By relating a mix of theories to each other, a multidisciplinary approach is guaranteed, and an SEES is both placed in a broader perspective and clearly defined. A more systematic understanding of the actors involved in an incremental system innovation such as an SEES is achieved through the concrete approach of three case studies in practice. However, each case study follows a different route and has a different result in the realization of an SEES and the realization of value creation. Moreover, certain similarities have been identified between the various case studies, which makes more general statements possible. Knowledge-intensive entrepreneurship is therefore introduced within the domain of sport entrepreneurship.

In specific terms, role/function descriptions of sport have emerged in the value creating process. It is important for sports professionals to know these roles/functions of sport in a described context in order to make good use of them in the near future to contribute to multiple values with sport as a value creator.
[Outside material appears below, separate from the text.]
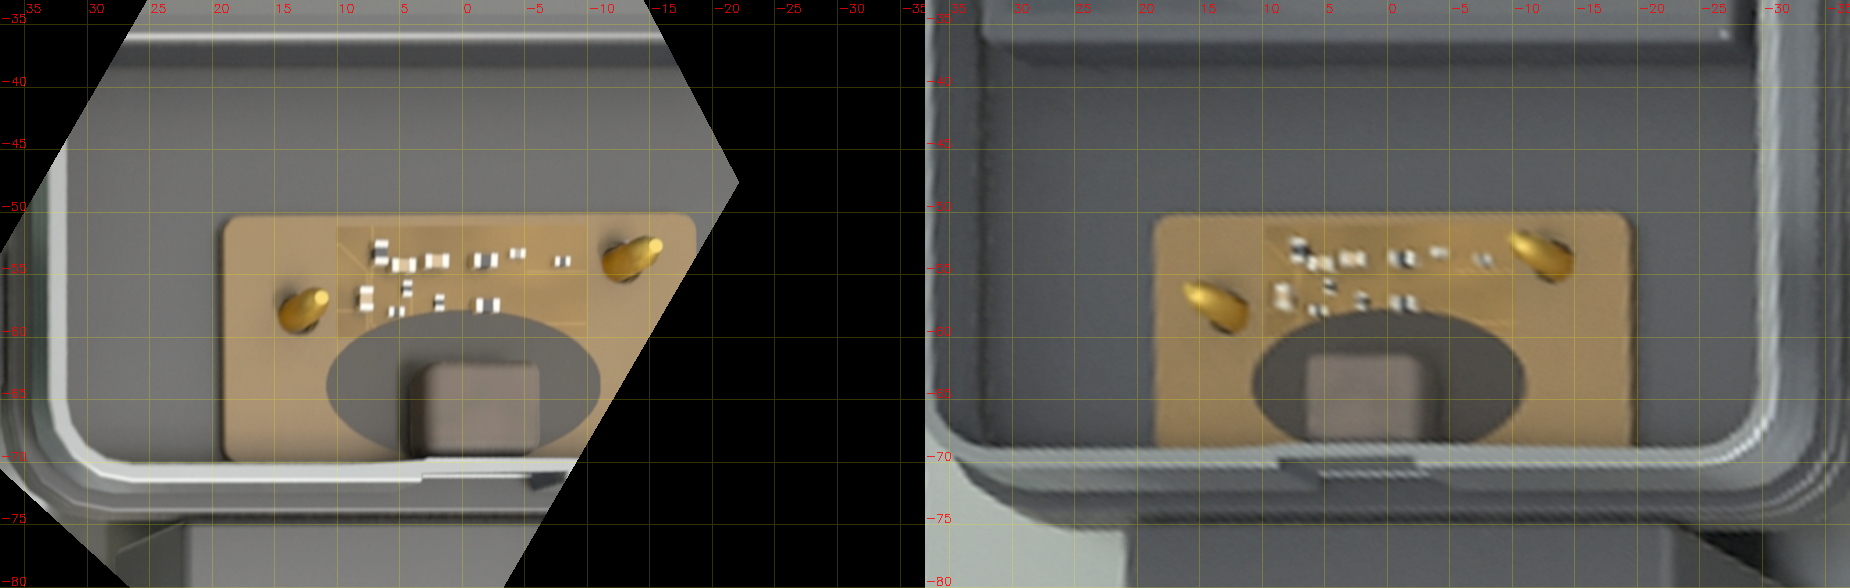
The knowledge gathered in this research can form concrete learning content for a learning arrangement as designed. The degree of conciseness with which this part of the research is presented must make it possible for such a learning arrangement to be implemented in the near future.

The unique combination of sport and entrepreneurship, knowledge, and possible learning arrangements should challenge sports professionals in the near future to lift the domain of sport entrepreneurship in all its facets to a higher level in theory and especially in practice. The concept of knowledge-intensive education is thus also given shape in relation to the sport entrepreneurship domain.

Sport organizations can themselves take the initiative to work on an SEES and thereby play a major role in regional development. If the various business partners and start-up organizations play an active role in this respect, such an initiative will not merely be a flash in the pan or a stand-alone (sports) project(s), but will rather have a real (multi valued) impact in the region and ensure continuity, as would be expected of a regular ecosystem.